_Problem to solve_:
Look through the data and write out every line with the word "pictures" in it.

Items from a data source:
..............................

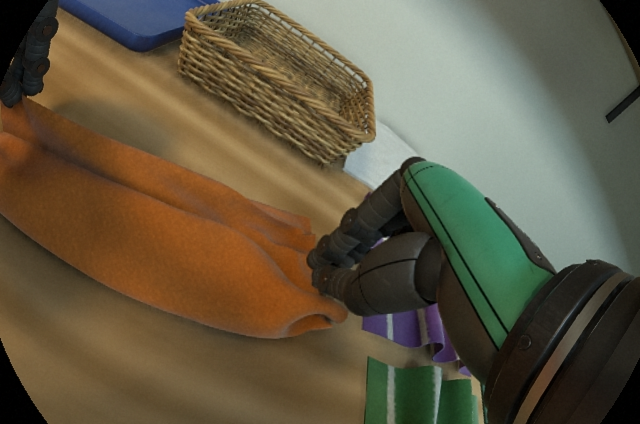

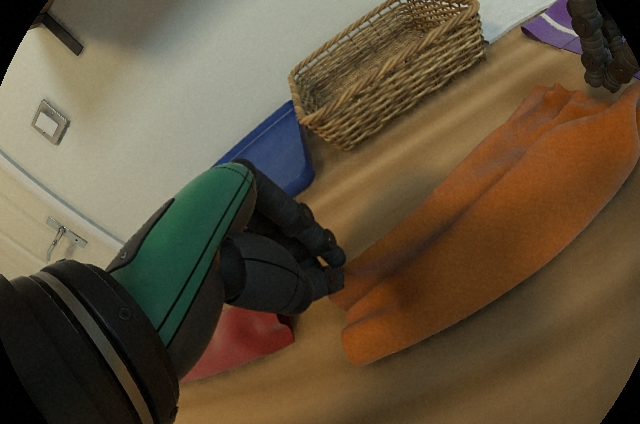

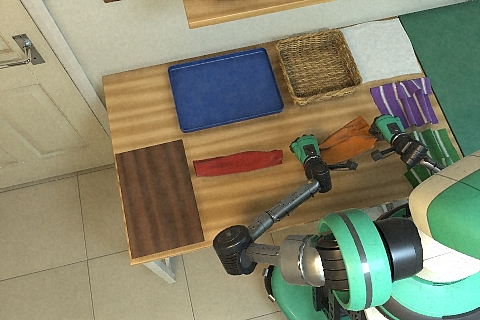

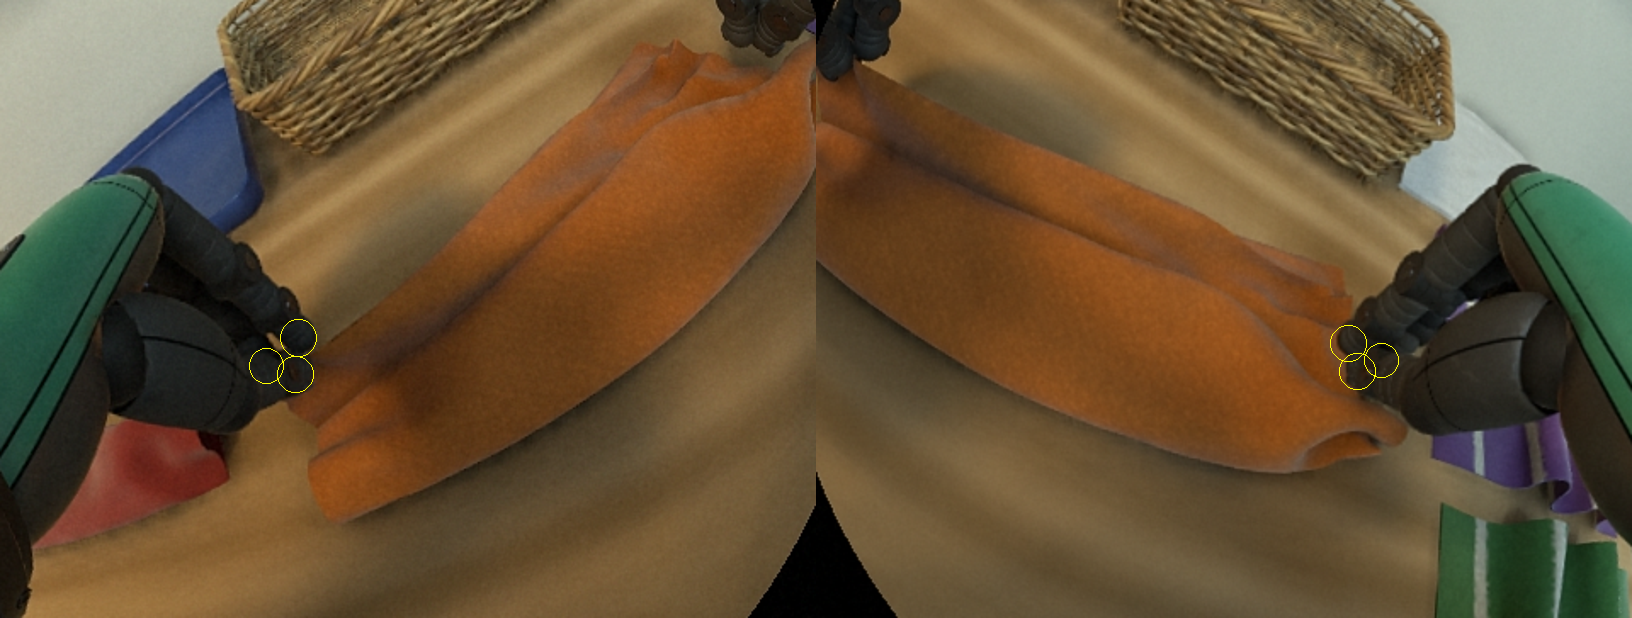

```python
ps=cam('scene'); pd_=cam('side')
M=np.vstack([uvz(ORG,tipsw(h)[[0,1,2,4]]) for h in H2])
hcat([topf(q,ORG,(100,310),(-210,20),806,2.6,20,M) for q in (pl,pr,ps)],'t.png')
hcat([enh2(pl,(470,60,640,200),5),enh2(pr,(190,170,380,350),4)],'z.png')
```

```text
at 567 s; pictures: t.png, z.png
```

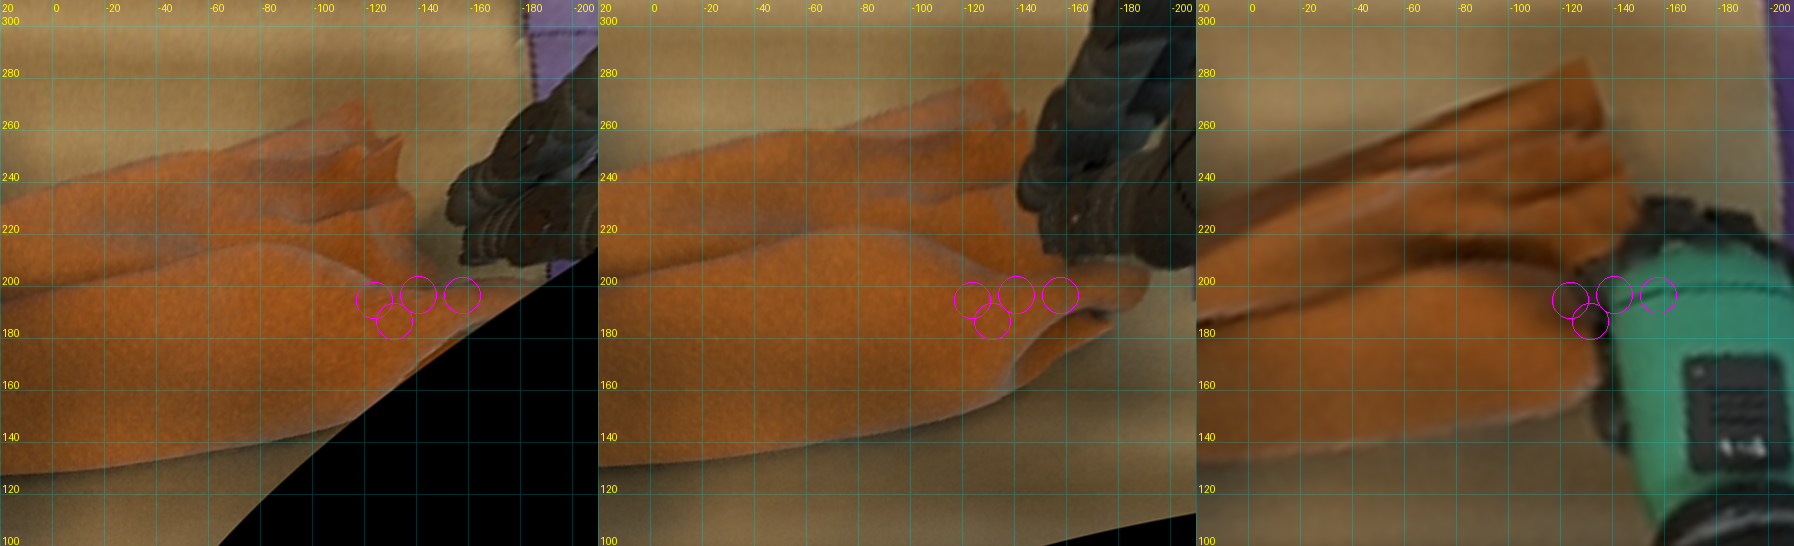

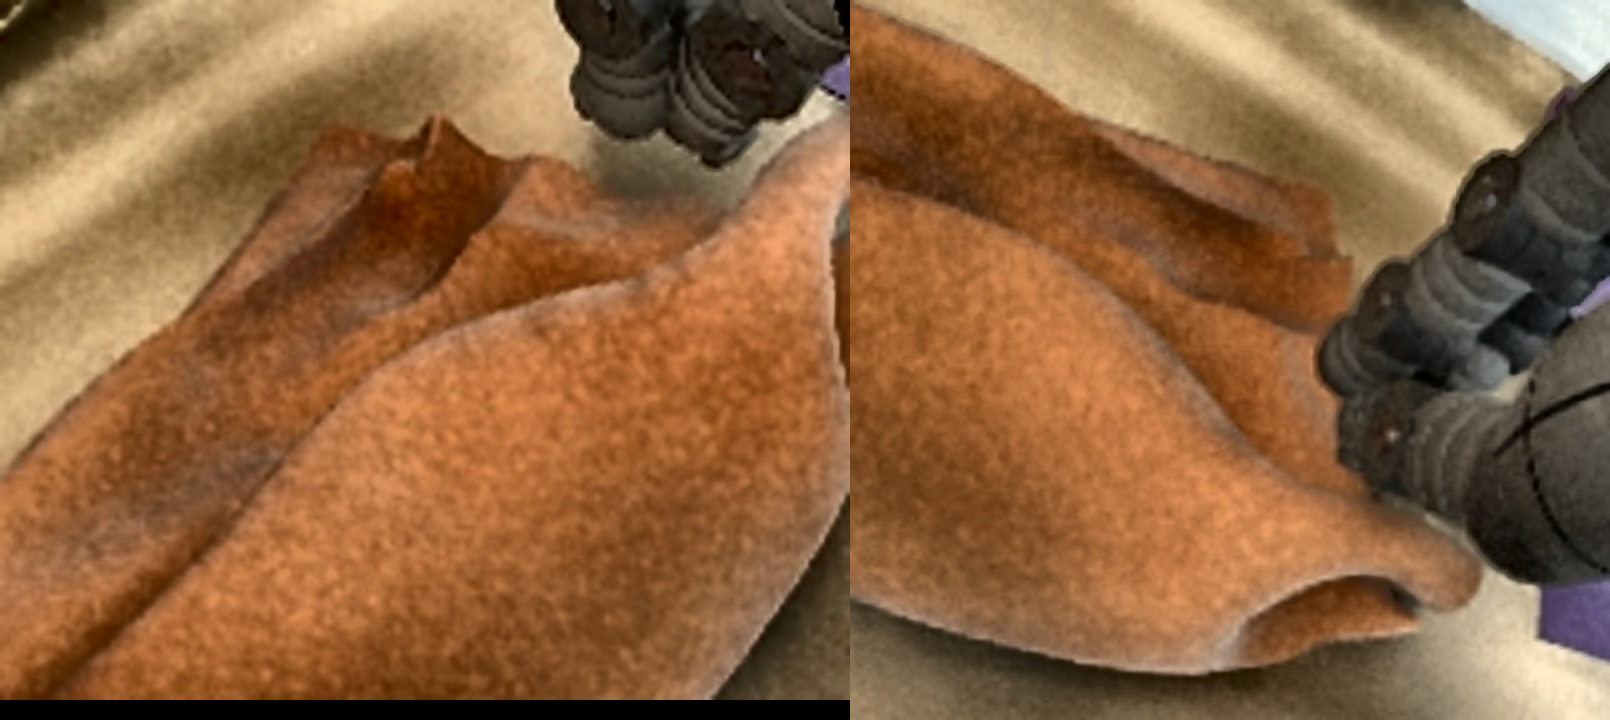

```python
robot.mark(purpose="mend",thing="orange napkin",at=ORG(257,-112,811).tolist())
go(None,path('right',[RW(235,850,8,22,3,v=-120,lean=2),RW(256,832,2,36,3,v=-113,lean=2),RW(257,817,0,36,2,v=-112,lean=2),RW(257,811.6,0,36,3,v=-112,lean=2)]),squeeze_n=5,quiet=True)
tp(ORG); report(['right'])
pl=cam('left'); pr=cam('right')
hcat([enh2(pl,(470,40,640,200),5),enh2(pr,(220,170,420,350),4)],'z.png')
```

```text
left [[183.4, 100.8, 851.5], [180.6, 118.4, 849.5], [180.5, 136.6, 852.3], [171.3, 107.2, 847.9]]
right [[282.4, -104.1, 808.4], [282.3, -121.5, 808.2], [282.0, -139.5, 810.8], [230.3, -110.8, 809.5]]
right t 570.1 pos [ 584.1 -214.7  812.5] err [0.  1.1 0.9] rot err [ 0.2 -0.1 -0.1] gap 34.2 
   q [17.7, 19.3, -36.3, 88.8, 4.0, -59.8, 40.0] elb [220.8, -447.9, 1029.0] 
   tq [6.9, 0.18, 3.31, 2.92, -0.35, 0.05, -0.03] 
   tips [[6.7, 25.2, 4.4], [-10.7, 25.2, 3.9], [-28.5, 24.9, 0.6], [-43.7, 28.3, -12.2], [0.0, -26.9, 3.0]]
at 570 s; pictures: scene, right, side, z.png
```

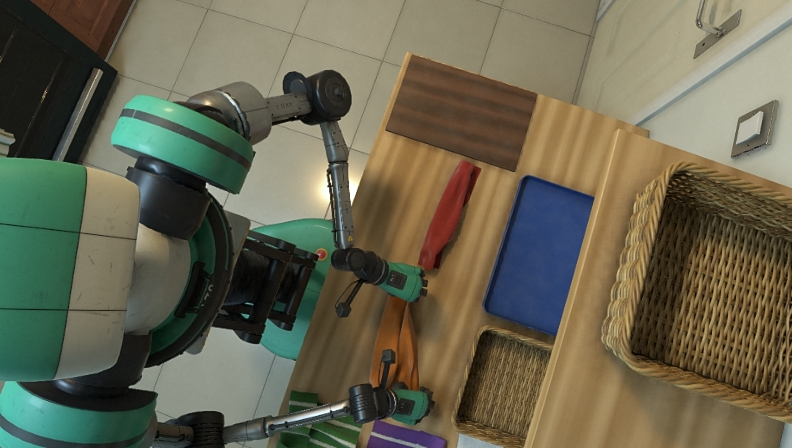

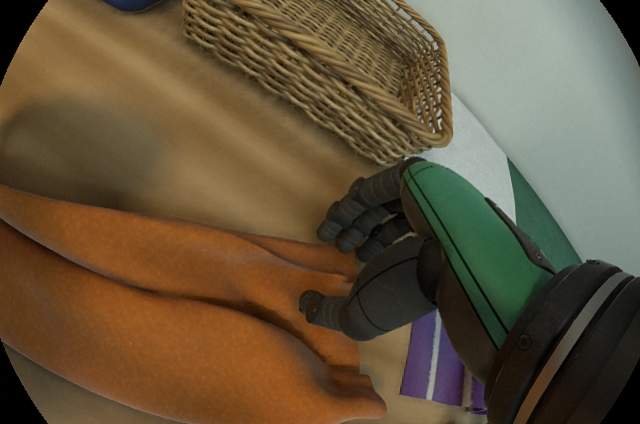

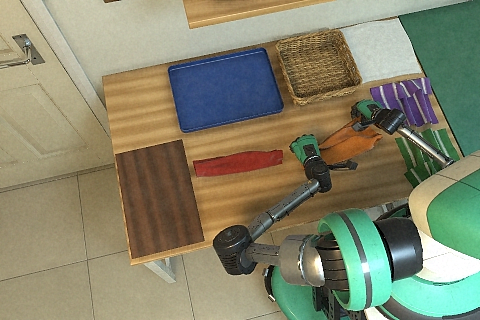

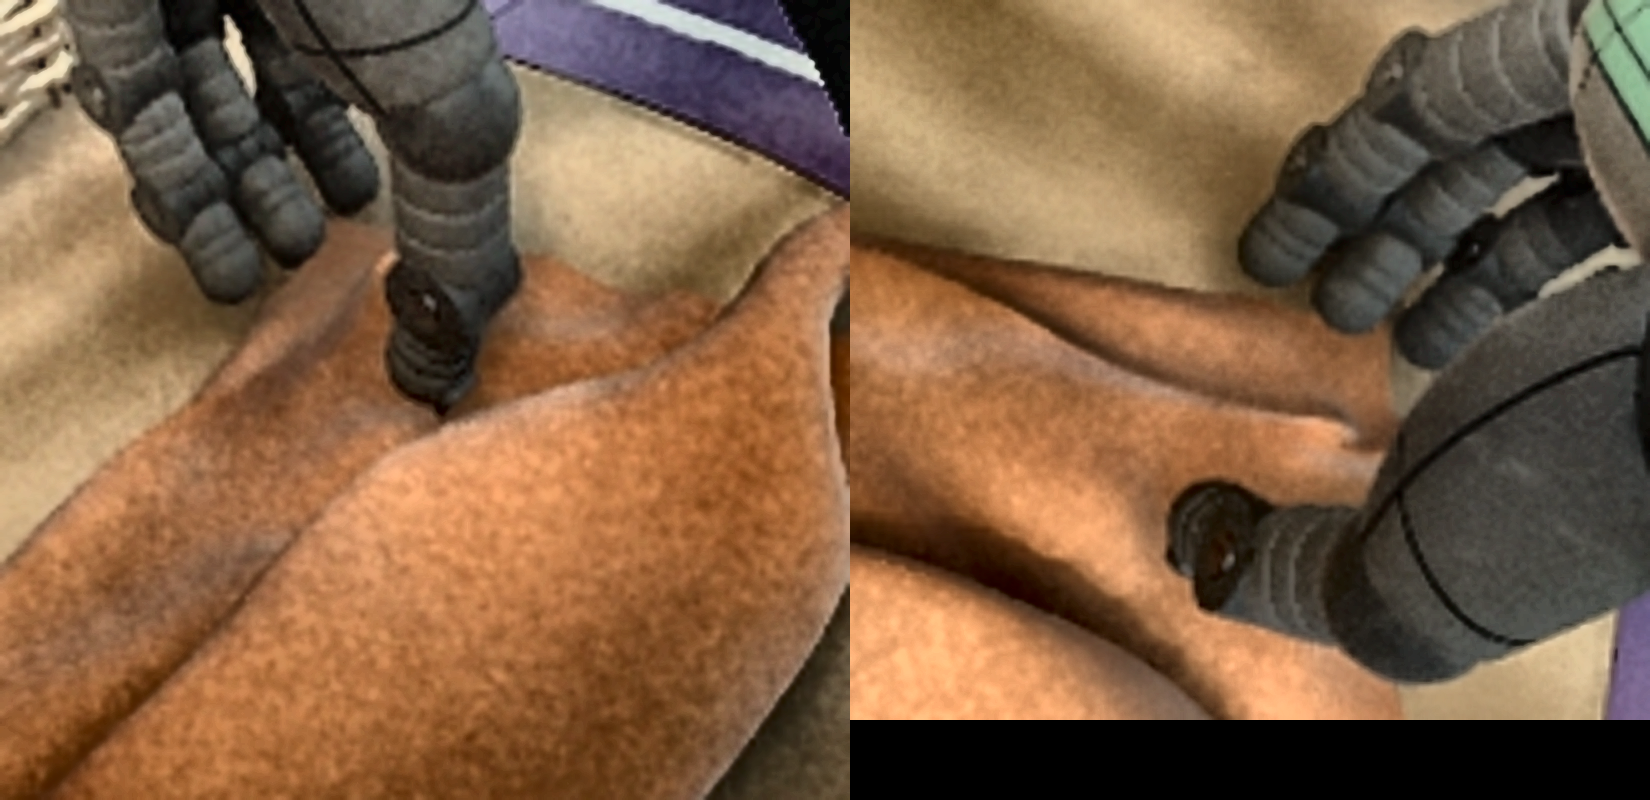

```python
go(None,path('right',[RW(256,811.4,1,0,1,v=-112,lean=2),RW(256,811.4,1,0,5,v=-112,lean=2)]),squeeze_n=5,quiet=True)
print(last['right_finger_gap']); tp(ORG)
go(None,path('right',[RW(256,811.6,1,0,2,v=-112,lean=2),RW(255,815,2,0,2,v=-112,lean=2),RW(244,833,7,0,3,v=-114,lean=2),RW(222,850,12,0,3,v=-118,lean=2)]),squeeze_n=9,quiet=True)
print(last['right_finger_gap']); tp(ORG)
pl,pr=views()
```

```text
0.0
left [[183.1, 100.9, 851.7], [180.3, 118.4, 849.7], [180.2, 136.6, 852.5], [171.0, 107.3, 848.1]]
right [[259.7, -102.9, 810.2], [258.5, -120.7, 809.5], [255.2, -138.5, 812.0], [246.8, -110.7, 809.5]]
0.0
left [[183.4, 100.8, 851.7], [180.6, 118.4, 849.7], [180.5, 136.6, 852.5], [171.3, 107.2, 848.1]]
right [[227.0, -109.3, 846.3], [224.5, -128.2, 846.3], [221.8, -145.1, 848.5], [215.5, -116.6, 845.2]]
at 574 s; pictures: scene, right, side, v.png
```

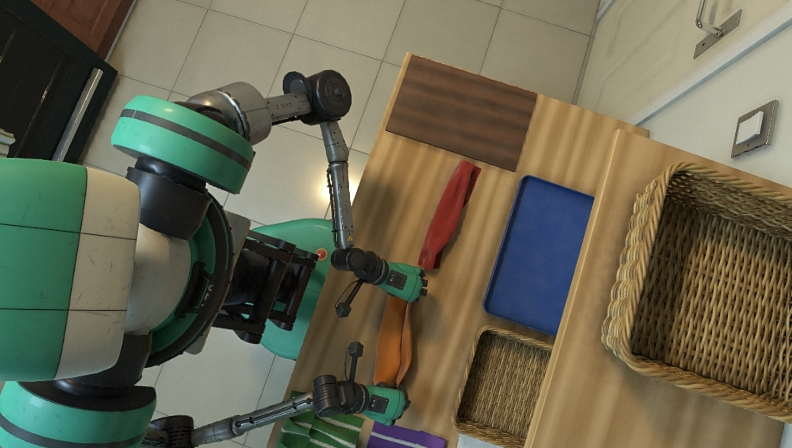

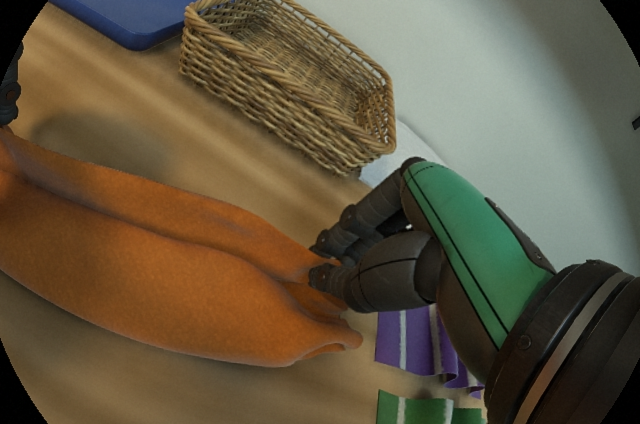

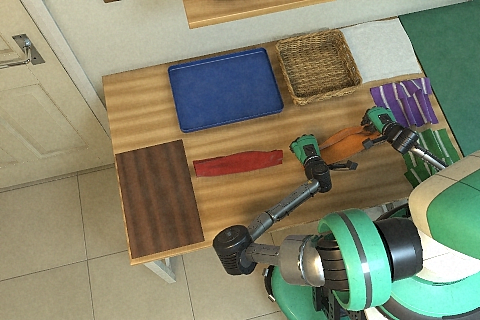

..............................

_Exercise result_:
at 567 s; pictures: t.png, z.png
at 570 s; pictures: scene, right, side, z.png
at 574 s; pictures: scene, right, side, v.png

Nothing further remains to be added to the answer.